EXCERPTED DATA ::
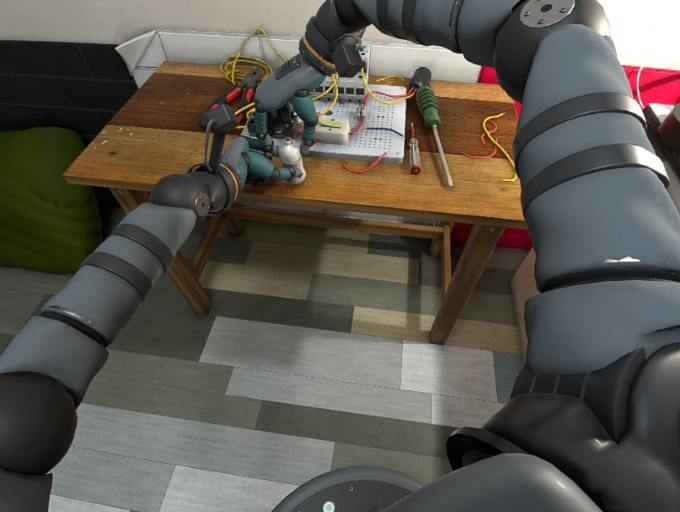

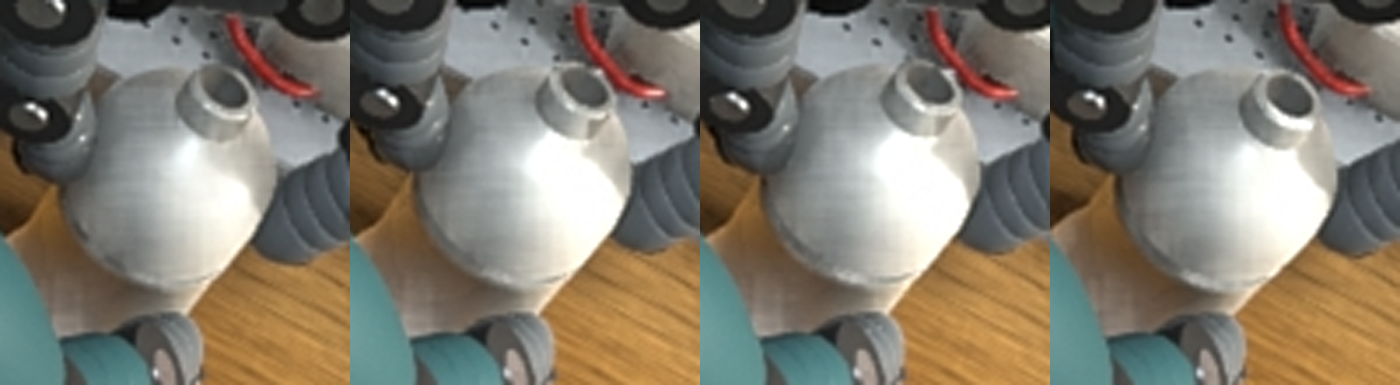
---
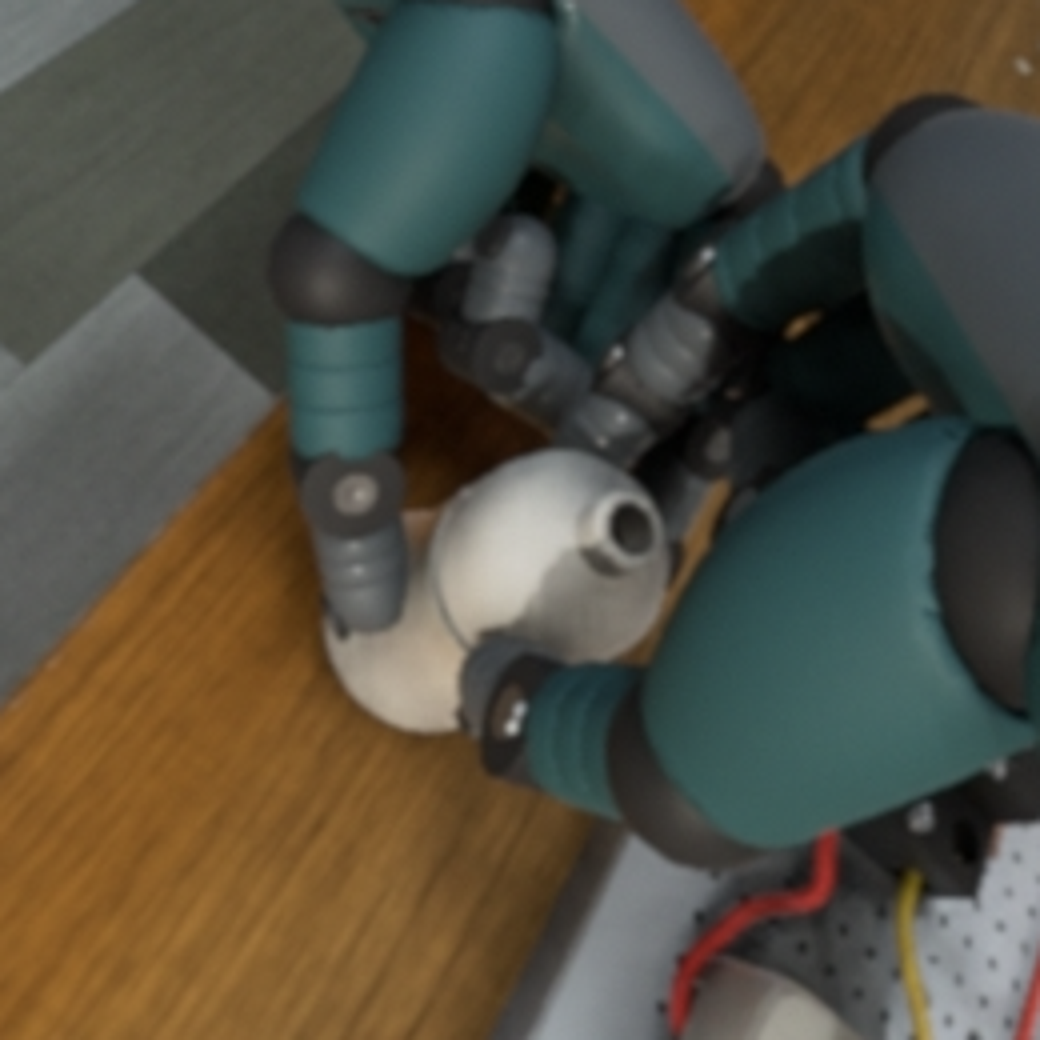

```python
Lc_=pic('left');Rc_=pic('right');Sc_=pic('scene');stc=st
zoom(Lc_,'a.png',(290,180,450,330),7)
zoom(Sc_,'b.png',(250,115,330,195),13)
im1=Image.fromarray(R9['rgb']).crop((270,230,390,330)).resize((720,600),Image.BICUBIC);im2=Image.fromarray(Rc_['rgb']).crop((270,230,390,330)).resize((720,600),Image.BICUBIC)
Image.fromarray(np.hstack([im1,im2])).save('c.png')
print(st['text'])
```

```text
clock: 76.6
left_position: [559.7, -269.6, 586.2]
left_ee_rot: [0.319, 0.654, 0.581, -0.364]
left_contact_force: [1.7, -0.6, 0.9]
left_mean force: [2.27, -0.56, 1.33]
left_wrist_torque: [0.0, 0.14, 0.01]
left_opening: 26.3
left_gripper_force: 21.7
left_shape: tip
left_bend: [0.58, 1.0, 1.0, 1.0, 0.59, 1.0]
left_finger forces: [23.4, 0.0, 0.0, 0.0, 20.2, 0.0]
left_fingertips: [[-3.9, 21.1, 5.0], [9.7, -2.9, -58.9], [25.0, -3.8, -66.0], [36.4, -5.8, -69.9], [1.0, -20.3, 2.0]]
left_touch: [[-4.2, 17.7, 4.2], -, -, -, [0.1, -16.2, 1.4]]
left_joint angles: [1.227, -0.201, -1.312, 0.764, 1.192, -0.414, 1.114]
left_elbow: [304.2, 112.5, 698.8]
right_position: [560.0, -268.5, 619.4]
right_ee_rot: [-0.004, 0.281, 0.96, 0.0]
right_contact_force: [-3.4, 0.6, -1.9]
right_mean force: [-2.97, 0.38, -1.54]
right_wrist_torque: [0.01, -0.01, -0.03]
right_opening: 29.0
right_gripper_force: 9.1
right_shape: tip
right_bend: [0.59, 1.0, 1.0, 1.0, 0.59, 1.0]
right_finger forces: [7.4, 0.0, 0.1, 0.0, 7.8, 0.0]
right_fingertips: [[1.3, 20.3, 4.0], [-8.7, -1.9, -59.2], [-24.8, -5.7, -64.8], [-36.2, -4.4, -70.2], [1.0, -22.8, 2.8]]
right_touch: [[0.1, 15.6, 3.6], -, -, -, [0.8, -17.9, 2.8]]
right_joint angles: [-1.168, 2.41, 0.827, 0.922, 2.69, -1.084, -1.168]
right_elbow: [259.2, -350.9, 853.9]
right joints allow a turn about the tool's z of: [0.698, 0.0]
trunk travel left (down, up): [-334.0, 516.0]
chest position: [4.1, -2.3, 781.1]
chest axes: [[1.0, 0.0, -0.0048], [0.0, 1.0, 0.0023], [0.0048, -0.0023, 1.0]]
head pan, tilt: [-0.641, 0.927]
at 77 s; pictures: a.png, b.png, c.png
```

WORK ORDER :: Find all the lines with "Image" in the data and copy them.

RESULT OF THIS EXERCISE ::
im1=Image.fromarray(R9['rgb']).crop((270,230,390,330)).resize((720,600),Image.BICUBIC);im2=Image.fromarray(Rc_['rgb']).crop((270,230,390,330)).resize((720,600),Image.BICUBIC)
Image.fromarray(np.hstack([im1,im2])).save('c.png')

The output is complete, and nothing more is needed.